この恋、君色


天界には季節感などと言うものは無いが、それでもいつの間にか咲いている花の種類が変わったり木に果実が実ったりとこの場所なりの変化を見せて道行く天使達の目を楽しませている。
その日向かった場所では、大輪の薔薇が咲き乱れてむせ返る程の芳香を放っていた。

「見事なものだな。」
その中の一輪を擽るように撫でるイーノックの瞳は優しくて、まるで自分が愛されているような錯覚に陥り心の奥からふつりと熱が上がる。
「人間は幸せの絶頂にある時、世界が薔薇色に見えるものなのだと未来の書物に書いていた。
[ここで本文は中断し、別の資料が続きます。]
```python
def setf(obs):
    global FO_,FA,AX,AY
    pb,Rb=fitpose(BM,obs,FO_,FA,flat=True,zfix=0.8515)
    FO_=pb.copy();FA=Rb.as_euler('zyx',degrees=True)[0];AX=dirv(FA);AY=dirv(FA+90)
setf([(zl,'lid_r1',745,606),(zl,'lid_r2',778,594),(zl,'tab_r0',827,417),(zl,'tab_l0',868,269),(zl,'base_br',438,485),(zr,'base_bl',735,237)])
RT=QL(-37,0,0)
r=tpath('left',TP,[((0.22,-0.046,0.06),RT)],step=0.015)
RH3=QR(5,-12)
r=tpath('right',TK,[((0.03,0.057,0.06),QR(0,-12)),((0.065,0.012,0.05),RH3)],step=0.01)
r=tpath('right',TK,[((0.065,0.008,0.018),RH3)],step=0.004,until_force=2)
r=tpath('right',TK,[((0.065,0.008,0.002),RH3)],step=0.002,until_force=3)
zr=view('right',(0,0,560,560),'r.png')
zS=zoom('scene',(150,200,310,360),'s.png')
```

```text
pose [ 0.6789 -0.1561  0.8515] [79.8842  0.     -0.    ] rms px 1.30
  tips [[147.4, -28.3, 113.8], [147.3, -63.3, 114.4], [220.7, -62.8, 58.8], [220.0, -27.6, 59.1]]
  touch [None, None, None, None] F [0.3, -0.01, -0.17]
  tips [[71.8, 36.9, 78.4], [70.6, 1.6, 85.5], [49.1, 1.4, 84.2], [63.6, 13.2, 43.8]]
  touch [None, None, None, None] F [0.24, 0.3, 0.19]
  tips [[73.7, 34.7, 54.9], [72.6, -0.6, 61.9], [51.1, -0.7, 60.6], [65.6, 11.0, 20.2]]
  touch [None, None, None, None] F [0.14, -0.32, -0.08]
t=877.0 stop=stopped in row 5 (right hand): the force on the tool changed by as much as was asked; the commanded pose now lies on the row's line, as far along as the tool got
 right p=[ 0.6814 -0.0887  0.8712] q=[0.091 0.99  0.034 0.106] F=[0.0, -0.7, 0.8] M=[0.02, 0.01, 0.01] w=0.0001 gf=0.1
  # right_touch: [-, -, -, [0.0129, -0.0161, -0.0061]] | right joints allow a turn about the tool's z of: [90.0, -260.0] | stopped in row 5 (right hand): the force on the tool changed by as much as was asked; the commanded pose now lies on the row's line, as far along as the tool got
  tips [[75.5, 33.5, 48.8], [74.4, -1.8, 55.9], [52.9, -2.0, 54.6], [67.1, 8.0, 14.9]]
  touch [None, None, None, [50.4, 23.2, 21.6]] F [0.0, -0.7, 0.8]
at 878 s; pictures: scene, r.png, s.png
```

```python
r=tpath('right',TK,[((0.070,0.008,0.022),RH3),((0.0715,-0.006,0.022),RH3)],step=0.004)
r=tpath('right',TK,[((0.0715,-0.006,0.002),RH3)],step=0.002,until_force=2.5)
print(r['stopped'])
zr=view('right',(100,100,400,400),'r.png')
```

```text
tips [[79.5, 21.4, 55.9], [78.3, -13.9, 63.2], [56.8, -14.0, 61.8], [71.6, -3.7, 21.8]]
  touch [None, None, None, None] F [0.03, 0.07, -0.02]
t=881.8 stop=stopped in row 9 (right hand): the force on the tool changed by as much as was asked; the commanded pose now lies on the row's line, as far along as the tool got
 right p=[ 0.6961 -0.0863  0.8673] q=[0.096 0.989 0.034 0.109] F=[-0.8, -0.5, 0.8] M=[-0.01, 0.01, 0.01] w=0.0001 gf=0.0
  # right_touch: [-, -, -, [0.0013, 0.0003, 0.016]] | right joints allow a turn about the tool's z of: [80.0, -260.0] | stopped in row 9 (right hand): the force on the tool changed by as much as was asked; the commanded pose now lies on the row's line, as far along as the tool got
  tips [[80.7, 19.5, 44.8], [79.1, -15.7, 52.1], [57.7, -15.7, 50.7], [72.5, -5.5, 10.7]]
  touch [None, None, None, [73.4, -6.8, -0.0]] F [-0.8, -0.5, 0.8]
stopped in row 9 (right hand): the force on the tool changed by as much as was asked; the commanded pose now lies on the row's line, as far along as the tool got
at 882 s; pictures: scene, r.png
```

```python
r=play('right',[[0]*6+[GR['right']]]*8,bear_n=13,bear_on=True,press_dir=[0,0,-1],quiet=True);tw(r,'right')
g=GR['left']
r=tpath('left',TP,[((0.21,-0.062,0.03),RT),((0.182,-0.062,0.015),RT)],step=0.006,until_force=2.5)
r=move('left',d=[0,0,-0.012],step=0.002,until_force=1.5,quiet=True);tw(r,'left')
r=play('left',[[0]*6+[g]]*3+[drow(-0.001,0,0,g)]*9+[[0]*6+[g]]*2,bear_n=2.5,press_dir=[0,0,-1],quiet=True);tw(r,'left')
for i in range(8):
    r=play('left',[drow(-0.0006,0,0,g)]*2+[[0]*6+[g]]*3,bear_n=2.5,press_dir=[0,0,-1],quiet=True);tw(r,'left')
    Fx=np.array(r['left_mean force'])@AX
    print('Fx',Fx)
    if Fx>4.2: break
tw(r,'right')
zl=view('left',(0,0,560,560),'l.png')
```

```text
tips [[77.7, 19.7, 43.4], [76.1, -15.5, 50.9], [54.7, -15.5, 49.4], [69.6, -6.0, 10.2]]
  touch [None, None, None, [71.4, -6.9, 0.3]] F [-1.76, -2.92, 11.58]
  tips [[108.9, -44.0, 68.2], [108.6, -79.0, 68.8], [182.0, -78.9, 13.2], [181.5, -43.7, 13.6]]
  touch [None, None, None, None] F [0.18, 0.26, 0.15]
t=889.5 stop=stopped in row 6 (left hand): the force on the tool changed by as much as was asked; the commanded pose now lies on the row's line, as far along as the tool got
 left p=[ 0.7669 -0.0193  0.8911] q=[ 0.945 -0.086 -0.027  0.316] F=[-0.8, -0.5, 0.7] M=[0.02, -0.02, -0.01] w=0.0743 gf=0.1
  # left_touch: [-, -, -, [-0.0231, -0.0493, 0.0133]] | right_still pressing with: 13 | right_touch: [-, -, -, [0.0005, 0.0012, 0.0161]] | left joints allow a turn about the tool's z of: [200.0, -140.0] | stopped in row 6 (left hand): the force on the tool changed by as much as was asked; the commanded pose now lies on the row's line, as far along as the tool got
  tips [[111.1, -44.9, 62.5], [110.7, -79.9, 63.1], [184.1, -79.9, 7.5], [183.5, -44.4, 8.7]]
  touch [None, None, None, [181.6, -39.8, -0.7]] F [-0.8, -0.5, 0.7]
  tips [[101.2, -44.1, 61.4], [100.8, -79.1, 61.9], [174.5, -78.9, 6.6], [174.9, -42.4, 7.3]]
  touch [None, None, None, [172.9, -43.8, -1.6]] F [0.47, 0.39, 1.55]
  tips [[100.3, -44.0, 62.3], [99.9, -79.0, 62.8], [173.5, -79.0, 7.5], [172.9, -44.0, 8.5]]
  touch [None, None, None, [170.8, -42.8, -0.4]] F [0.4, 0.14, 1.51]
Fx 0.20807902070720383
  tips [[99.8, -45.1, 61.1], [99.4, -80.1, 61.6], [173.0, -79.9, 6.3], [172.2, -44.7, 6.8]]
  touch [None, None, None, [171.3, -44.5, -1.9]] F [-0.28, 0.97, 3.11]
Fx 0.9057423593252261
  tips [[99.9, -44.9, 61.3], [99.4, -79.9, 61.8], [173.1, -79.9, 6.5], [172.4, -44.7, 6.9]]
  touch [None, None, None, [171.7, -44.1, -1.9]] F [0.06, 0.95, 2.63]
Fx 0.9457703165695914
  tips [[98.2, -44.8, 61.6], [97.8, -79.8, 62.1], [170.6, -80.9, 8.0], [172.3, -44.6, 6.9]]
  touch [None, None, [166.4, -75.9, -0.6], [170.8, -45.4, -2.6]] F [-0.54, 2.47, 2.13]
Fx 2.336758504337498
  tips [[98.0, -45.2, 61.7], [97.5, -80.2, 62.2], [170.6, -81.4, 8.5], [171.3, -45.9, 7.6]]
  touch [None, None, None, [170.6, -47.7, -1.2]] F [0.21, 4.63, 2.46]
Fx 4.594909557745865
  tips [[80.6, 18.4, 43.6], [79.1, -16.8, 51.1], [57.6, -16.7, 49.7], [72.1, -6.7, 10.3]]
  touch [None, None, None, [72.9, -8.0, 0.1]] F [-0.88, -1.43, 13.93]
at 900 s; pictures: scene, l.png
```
」
唐突な私の言葉に花を弄ぶのを止めて振り返ると、柔らかい眼差しが降りてきた。続く言葉は予想の範囲内なのだろうが、それでもつい聞いてしまう。

「お前も、世界が薔薇色に見えるか?」
お前の目に、今この風景はどう映っているのだろうか。


「…いや。」
その返事に首を傾げそうになったのは一瞬で、腰を抱き寄せる腕に甘えるように寄り掛かると、続く言葉を待ってその腕を指でなぞる。
「俺の世界は、ルシフェルの色をしている。」

耳に口付けられながら囁かれると、かかる吐息とその言葉の内容に言い様の無いくすぐったさを感じて頬を擦り寄せた。
「なら…。」
「ん?」
「私の世界は、イーノックの色だな。」
私とお前の見ている景色は同じ色じゃないかもしれないけれど、それでも、幸せなのには変わり無い。